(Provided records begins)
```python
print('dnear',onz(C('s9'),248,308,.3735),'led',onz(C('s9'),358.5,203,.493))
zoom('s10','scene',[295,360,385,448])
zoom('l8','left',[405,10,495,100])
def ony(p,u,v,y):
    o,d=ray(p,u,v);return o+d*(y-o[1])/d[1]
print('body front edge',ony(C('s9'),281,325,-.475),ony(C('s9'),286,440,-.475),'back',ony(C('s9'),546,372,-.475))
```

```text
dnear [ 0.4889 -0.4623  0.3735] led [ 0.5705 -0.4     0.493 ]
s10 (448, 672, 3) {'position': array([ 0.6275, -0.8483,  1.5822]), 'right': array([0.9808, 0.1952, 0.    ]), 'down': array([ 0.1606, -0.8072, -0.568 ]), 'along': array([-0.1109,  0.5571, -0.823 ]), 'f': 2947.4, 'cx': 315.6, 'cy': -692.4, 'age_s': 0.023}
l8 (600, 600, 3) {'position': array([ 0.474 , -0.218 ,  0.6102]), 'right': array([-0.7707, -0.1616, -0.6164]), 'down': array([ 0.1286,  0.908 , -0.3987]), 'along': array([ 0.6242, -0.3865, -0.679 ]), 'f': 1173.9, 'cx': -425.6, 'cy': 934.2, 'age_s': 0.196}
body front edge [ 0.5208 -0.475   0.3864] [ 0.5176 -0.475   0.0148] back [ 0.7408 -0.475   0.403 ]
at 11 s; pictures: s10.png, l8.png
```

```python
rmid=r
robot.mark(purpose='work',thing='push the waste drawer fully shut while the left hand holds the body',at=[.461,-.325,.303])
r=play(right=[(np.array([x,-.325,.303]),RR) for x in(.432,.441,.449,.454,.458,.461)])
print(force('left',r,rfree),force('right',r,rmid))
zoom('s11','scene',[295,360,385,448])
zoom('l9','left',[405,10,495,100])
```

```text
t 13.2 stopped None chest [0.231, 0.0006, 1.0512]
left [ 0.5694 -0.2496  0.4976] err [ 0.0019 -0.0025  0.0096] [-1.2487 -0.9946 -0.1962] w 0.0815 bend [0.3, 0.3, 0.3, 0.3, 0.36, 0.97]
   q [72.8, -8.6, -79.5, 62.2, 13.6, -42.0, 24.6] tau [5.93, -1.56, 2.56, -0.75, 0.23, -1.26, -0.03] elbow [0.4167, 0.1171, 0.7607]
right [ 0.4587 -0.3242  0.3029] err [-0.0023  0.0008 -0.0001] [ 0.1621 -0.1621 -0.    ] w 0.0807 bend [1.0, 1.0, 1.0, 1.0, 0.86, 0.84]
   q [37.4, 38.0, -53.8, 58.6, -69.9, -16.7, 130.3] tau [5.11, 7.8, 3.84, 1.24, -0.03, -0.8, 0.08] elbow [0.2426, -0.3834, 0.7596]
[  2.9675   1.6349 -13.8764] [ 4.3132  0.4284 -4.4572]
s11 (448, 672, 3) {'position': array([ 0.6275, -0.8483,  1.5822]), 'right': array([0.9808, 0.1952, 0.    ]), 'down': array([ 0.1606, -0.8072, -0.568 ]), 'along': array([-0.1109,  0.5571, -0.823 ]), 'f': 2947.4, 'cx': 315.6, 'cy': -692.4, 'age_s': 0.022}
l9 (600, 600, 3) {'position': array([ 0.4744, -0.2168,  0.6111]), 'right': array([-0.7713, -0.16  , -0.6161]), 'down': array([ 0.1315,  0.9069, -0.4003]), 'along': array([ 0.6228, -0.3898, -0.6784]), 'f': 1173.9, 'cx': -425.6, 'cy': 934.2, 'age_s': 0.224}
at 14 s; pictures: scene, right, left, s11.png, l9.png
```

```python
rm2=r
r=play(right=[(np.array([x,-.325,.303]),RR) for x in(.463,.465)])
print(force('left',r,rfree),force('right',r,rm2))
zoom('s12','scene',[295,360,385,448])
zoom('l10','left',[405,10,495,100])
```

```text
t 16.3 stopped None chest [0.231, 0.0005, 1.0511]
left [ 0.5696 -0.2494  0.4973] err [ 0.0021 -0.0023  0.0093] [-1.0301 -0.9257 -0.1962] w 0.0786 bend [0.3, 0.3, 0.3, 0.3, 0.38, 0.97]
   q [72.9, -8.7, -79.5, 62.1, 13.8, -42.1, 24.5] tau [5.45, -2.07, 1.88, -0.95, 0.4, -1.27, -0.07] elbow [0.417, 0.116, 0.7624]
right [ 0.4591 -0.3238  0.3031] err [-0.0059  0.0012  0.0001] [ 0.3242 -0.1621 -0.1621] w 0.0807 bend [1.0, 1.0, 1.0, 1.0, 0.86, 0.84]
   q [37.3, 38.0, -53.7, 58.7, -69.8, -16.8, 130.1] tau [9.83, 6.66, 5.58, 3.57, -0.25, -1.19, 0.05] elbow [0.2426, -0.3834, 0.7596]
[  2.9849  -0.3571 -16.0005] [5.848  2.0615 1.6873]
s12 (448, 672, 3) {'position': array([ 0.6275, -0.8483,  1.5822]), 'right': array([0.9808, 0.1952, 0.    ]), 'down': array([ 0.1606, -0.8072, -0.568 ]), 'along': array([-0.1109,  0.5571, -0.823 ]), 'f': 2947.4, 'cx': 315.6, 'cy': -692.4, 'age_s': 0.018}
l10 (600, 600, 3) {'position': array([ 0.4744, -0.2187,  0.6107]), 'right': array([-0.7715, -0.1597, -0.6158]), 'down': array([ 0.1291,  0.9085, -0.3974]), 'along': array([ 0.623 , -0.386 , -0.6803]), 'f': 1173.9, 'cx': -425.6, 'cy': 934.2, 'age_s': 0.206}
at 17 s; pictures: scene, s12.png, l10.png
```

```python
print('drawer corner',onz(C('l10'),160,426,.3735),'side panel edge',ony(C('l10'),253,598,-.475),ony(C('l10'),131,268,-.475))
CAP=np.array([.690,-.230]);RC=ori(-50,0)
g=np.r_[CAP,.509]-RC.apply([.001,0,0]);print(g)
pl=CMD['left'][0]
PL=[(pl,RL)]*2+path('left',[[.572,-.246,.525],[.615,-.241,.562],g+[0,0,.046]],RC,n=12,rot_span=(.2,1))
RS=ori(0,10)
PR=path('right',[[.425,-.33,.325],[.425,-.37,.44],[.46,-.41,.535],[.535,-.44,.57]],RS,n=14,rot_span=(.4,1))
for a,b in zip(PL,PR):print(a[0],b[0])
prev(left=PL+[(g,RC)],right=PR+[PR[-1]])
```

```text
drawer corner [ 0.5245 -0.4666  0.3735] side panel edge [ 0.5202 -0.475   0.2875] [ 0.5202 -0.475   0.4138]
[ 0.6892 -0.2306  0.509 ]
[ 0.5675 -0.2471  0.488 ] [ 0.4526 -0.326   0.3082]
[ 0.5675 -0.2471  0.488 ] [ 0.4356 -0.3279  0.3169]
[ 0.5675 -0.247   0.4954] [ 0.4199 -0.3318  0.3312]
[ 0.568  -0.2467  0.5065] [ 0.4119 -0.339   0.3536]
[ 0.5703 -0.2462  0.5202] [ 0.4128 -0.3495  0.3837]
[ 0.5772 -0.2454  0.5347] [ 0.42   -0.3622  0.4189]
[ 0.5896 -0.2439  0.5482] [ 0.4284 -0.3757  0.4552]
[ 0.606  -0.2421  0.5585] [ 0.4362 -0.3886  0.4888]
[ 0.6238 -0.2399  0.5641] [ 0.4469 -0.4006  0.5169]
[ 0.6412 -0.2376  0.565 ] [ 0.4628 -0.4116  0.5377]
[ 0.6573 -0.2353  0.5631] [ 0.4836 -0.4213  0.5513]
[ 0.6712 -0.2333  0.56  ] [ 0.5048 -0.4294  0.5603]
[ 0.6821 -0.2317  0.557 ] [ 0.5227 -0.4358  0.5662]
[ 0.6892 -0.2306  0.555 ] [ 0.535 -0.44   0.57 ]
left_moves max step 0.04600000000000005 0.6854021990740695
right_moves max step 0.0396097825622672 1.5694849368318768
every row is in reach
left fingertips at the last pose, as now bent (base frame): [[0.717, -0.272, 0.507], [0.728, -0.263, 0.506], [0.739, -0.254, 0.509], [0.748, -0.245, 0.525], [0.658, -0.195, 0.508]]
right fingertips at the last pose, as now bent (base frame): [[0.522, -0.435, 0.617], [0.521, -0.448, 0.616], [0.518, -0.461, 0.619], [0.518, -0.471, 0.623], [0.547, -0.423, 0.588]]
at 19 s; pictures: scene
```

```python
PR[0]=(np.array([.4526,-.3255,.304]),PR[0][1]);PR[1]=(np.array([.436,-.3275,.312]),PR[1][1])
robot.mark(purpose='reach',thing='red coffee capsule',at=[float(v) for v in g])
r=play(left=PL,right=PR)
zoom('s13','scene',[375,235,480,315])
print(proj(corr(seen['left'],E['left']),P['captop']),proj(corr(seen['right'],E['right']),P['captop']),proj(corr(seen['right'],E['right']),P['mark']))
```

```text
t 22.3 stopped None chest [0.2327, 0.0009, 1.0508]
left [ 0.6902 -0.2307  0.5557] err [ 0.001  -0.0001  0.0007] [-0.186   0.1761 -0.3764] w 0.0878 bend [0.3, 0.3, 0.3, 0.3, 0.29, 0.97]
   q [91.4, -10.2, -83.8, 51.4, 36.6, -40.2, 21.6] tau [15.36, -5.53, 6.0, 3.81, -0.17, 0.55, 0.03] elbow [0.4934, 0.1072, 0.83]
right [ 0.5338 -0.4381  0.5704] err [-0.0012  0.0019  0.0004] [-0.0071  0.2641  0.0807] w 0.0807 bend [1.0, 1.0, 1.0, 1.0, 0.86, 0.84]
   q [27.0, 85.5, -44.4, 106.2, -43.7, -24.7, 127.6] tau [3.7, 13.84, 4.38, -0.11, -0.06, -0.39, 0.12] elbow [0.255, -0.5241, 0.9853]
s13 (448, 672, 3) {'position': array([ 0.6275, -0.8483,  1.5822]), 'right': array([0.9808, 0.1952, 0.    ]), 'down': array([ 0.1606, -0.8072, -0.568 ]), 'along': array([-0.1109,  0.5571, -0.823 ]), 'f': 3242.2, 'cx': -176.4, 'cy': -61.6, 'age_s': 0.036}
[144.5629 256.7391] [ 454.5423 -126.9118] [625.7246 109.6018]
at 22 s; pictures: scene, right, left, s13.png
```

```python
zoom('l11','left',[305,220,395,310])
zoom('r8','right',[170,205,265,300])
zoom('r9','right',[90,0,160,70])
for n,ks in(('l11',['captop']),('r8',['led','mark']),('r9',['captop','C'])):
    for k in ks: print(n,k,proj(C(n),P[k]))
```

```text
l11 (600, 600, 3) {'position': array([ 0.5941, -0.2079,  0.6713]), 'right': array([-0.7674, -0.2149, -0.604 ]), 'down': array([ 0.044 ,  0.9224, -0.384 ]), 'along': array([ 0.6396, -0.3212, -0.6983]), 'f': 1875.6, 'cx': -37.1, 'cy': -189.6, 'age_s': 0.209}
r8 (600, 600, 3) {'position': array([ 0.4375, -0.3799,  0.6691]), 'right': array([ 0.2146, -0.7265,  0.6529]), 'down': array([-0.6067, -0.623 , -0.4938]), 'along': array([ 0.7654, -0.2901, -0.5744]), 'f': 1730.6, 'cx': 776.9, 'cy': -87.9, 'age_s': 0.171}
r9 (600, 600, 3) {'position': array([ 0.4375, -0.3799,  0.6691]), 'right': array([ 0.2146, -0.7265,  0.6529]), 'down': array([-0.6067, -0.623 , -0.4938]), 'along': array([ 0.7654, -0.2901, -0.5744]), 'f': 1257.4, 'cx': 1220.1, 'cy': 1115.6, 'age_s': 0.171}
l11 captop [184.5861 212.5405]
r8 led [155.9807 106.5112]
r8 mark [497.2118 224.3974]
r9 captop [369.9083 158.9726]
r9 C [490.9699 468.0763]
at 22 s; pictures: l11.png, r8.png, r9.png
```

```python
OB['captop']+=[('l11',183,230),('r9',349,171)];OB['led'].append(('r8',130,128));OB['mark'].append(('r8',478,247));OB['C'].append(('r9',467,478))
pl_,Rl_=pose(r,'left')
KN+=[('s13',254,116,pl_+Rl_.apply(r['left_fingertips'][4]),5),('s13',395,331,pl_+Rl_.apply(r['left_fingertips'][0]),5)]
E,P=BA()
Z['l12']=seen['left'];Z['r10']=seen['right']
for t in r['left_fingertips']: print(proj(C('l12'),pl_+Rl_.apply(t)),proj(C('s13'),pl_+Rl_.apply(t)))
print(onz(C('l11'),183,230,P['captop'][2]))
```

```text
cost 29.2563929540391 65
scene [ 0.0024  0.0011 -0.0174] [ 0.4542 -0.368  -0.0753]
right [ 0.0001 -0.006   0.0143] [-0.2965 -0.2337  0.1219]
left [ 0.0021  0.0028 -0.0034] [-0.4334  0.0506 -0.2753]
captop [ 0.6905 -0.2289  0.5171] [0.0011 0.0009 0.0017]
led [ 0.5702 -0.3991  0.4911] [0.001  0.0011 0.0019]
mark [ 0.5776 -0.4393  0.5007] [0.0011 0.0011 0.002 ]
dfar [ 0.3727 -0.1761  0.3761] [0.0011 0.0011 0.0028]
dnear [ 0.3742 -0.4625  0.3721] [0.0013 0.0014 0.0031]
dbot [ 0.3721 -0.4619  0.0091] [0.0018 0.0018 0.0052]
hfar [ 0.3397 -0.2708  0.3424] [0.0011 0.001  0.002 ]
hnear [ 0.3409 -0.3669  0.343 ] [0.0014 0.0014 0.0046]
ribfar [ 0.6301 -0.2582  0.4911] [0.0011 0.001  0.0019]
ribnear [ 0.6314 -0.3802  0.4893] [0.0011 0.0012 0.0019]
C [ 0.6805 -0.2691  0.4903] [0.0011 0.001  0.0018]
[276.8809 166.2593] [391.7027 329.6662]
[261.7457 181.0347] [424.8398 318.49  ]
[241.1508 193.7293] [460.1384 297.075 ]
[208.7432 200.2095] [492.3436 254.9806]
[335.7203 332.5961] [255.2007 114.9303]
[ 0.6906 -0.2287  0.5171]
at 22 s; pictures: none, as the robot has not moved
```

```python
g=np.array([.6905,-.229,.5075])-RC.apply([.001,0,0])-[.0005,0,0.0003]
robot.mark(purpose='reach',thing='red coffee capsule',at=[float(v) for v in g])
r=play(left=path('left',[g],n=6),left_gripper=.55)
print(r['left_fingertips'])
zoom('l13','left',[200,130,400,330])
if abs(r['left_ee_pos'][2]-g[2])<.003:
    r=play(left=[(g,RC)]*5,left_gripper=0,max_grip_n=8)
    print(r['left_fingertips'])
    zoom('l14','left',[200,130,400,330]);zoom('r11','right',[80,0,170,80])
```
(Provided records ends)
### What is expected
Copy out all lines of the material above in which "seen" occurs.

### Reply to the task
print(proj(corr(seen['left'],E['left']),P['captop']),proj(corr(seen['right'],E['right']),P['captop']),proj(corr(seen['right'],E['right']),P['mark']))
Z['l12']=seen['left'];Z['r10']=seen['right']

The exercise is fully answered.